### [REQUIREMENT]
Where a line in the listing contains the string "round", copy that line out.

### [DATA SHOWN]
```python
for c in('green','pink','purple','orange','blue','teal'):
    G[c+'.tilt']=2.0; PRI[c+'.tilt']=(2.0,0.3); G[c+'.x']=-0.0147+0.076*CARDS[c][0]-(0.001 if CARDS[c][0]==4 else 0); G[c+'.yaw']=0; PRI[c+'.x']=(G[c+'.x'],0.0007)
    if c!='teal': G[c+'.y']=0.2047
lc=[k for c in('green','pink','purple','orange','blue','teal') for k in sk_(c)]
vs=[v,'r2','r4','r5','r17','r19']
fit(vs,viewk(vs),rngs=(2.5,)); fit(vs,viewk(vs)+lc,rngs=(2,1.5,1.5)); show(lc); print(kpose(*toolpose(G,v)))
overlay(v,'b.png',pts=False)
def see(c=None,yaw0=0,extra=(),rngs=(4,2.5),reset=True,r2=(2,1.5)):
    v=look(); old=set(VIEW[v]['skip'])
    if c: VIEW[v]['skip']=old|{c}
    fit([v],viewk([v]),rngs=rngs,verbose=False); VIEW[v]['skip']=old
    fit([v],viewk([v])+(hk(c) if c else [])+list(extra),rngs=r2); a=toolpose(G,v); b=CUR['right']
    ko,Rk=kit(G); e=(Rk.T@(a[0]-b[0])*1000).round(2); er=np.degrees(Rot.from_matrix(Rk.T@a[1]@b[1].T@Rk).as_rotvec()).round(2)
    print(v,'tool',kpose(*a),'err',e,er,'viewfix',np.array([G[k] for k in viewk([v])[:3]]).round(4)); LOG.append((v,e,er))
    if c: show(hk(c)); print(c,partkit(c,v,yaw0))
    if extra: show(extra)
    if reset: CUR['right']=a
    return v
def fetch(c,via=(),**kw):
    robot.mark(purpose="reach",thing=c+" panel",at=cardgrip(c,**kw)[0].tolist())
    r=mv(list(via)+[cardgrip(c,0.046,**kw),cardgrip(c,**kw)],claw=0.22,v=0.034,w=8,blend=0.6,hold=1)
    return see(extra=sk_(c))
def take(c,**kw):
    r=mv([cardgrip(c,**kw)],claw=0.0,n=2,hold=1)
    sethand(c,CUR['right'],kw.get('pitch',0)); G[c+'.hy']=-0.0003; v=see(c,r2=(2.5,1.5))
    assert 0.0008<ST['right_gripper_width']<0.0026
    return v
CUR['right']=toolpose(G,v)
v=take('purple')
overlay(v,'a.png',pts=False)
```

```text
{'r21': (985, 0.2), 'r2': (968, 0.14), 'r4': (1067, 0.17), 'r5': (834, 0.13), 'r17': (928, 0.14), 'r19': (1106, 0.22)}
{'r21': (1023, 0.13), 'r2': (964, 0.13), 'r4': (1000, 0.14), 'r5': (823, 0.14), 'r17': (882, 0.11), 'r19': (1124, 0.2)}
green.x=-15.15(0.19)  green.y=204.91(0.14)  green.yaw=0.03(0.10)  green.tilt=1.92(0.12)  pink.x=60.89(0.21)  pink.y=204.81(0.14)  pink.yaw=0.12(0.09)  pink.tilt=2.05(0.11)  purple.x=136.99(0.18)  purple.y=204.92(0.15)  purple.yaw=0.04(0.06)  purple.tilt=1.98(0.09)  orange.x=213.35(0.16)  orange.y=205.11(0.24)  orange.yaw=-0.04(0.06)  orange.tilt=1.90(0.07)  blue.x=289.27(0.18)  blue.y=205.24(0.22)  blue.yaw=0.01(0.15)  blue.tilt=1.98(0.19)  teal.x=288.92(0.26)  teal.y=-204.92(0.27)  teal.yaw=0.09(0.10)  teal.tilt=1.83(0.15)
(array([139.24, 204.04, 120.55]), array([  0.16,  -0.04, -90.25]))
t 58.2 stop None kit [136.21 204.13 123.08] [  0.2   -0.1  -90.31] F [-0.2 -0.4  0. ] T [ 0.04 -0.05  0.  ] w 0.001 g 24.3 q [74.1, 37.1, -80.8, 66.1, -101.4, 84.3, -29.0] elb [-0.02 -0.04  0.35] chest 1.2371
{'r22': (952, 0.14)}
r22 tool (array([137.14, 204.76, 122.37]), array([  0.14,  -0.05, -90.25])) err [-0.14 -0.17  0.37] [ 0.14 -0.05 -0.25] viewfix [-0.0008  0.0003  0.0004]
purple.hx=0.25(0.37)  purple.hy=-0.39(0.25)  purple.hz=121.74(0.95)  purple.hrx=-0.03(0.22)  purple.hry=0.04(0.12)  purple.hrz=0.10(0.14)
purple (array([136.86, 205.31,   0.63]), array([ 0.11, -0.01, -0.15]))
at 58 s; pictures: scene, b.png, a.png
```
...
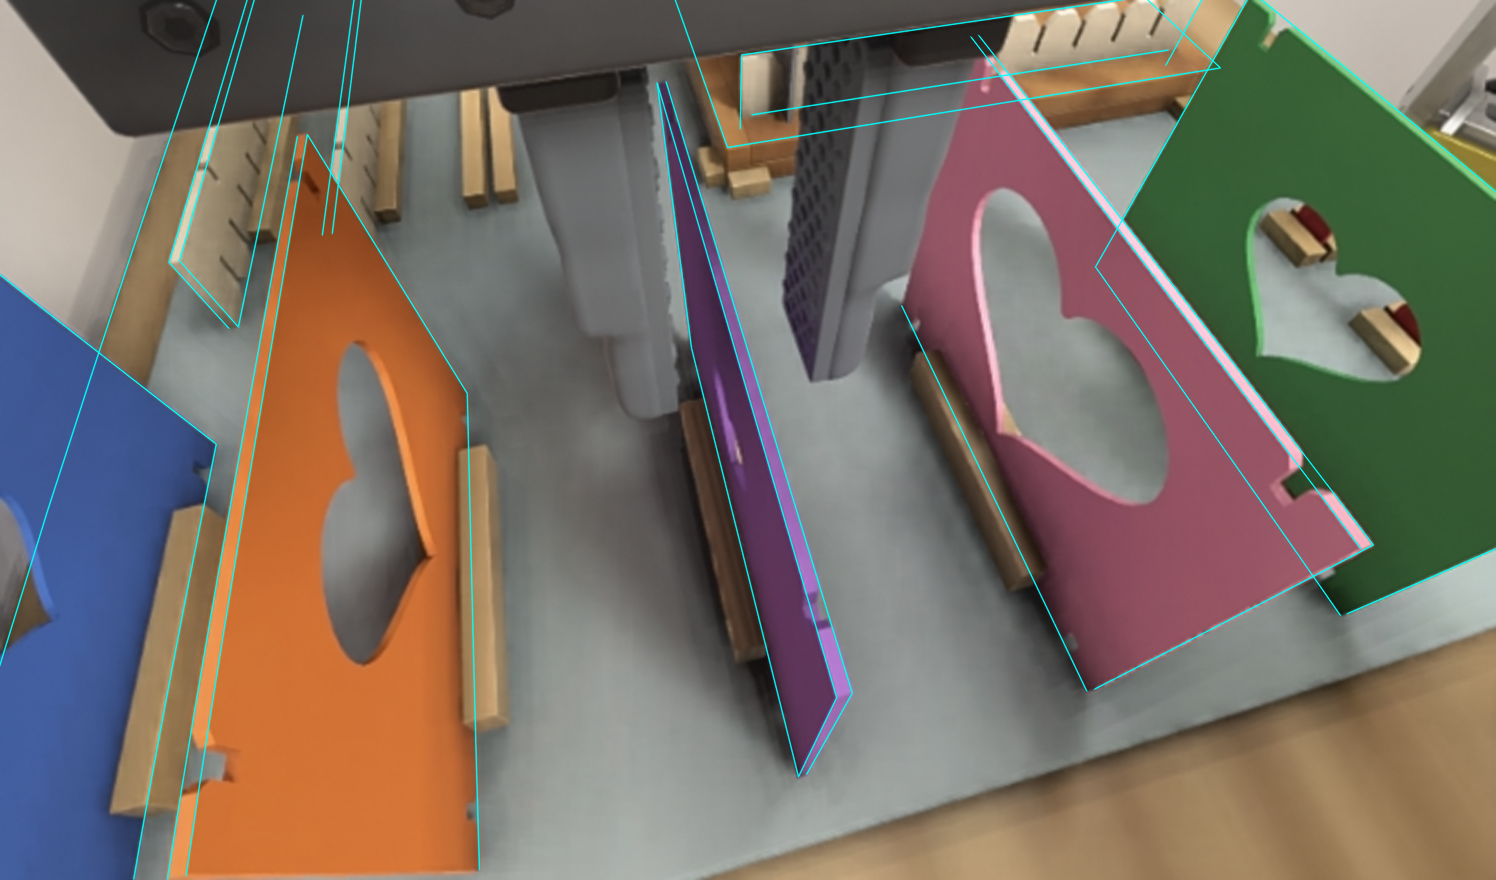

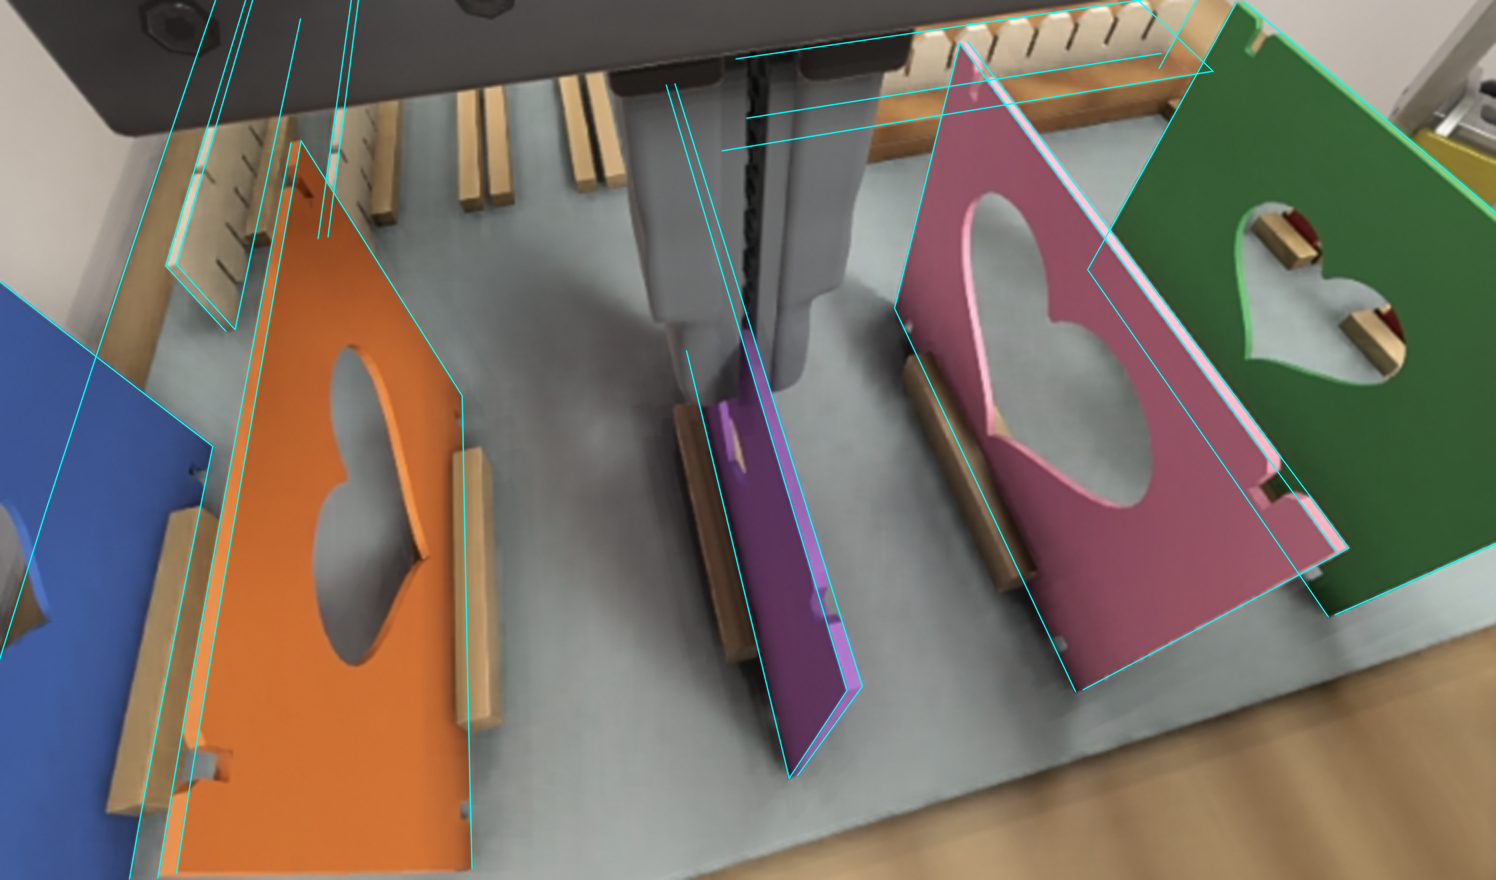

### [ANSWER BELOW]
    ko,Rk=kit(G); e=(Rk.T@(a[0]-b[0])*1000).round(2); er=np.degrees(Rot.from_matrix(Rk.T@a[1]@b[1].T@Rk).as_rotvec()).round(2)
    print(v,'tool',kpose(*a),'err',e,er,'viewfix',np.array([G[k] for k in viewk([v])[:3]]).round(4)); LOG.append((v,e,er))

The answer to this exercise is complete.